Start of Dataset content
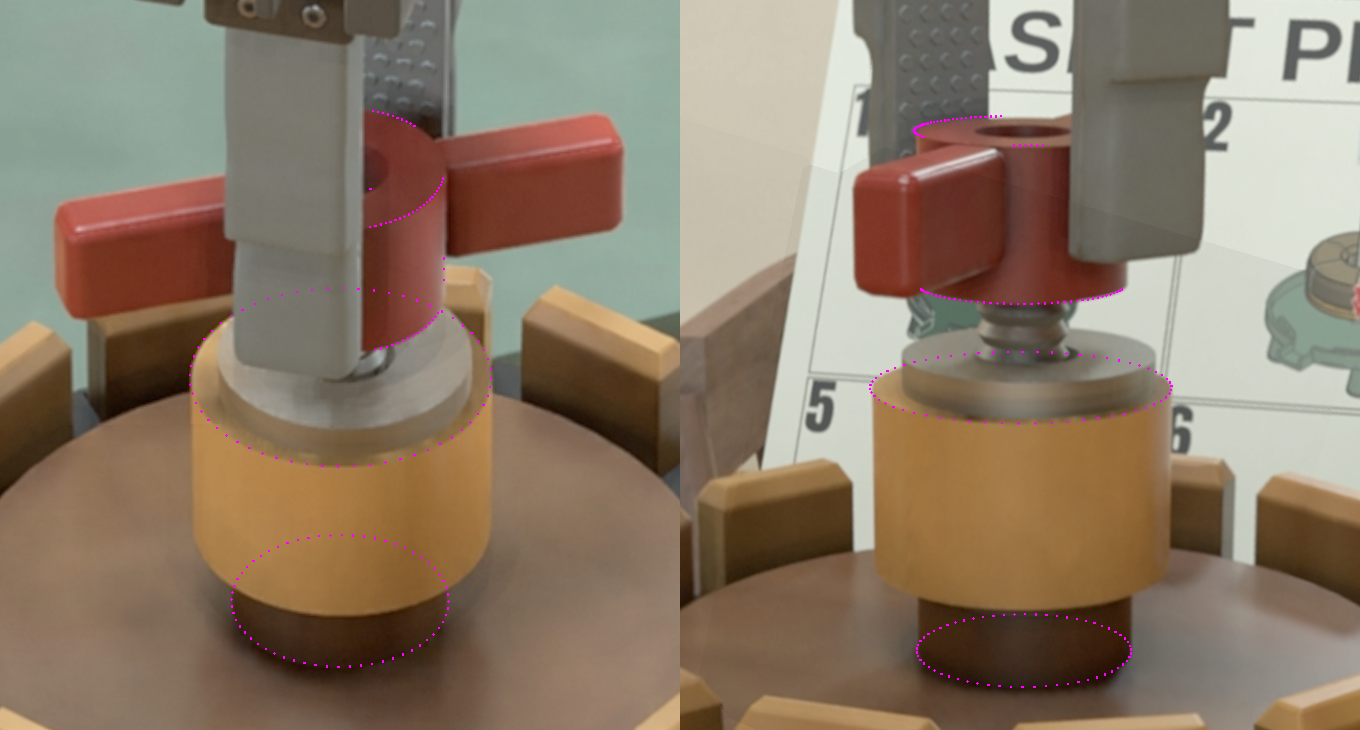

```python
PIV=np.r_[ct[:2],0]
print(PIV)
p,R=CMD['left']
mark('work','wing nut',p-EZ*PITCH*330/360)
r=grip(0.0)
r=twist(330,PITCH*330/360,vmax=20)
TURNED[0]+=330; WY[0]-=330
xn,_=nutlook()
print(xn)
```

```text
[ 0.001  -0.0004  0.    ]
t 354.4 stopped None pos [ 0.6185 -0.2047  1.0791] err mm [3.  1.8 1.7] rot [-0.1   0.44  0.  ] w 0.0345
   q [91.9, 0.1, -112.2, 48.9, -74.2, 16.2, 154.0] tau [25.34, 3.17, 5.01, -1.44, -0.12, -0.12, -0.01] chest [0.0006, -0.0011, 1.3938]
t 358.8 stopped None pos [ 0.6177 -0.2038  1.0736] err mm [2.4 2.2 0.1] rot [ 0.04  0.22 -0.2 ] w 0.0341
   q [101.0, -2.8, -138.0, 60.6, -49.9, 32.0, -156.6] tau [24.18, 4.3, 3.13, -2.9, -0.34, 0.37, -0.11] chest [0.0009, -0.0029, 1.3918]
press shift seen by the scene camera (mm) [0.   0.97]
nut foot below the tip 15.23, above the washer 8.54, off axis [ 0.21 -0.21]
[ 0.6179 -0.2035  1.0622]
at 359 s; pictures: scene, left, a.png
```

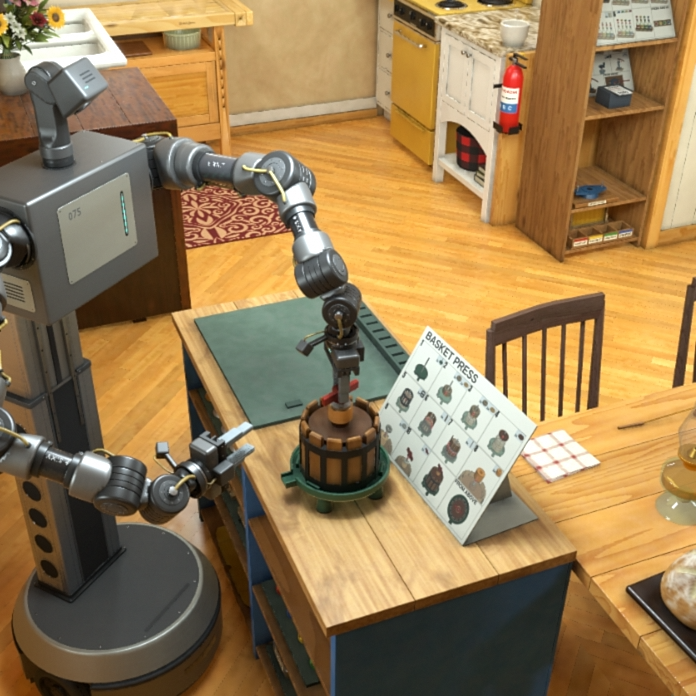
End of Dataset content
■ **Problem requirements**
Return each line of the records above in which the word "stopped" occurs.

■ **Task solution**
t 354.4 stopped None pos [ 0.6185 -0.2047  1.0791] err mm [3.  1.8 1.7] rot [-0.1   0.44  0.  ] w 0.0345
t 358.8 stopped None pos [ 0.6177 -0.2038  1.0736] err mm [2.4 2.2 0.1] rot [ 0.04  0.22 -0.2 ] w 0.0341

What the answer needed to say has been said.